Restauratorka była jurorem podczas konkursu na najlepsze pierogi, które lepili prowadzący program.

Reklama

To właśnie wtedy doszło do ostrej wymiany zdań między nią a Filipem Chajzerem. W szranki kulinarne stanęli Małgorzata Ohme, Małgorzata Rozenek-Majdan, Andrzej Sołtysik oraz Filip Chajzer

Z tego można zrobić placek na pizzę. Jemu (pierogowi - red.) absolutnie nie stanęło nadzienie. Jest za płaski- powiedziała, gdy zobaczyła pierogi w wykonaniu Małgorzaty Ohme.
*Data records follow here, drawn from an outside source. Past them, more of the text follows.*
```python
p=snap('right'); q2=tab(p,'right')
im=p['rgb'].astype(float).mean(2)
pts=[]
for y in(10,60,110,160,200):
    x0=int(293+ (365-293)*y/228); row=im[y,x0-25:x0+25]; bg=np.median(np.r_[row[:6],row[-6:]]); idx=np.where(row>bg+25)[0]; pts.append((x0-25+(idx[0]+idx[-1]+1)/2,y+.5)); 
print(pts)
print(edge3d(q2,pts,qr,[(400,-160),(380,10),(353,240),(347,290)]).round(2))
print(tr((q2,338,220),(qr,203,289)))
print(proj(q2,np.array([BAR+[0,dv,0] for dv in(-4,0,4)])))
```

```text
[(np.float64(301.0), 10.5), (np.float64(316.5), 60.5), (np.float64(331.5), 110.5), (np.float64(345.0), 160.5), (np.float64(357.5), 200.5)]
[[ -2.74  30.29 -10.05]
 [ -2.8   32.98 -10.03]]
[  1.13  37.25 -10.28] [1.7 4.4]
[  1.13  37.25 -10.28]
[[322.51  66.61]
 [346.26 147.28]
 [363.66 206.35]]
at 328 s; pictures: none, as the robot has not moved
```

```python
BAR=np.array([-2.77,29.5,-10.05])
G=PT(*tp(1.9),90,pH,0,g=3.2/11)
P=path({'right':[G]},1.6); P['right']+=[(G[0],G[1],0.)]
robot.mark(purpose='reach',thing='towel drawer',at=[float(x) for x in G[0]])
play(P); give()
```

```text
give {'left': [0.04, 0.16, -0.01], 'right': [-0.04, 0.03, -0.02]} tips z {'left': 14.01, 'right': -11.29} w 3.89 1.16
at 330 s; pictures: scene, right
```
Bardzo lubię dotykać ciasta, to jest seksi. Gosia bardzo się stara, jak zawsze ma piątkę z plusem - tak z kolei oceniła pierogi Rozenek-Majdan.

Nie przypadły jej jednak do gustu te w wykonaniu Chajzera.

Co ty robisz? Jak z maszyny, to się nie liczy - powiedziała.

Magda zazdrości, dlatego tak mówi - stwierdził Chajzer.

Ja nie zazdroszczę, tylko one nie są seksi. One są jak twoje włosy. Zobacz, ile masz farszu między ciastem. Musisz zrobić jeszcze raz - odpowiedziała Gessler.

Rozwalasz specjalnie, pokazówkę robisz, a jest pięknie - odparł poirytowany Chajzer.

Na ripostę Magdy nie musiał długo czekać.

Nie "robisz pokazówkę", tylko naprawdę jest farsz między ciastem - ucięła.

Dyskusję chciała załagodzić Dorota Wellman i zapytała Magdę, kto w takim razie poradził sobie najlepiej z zadaniem.

Wydaje mi się, że wszyscy bardzo się starają i każdy popełnił jakiś błąd, ale jak zwykle Gosia ma piątkę z plusem - stwierdziła restauratorka.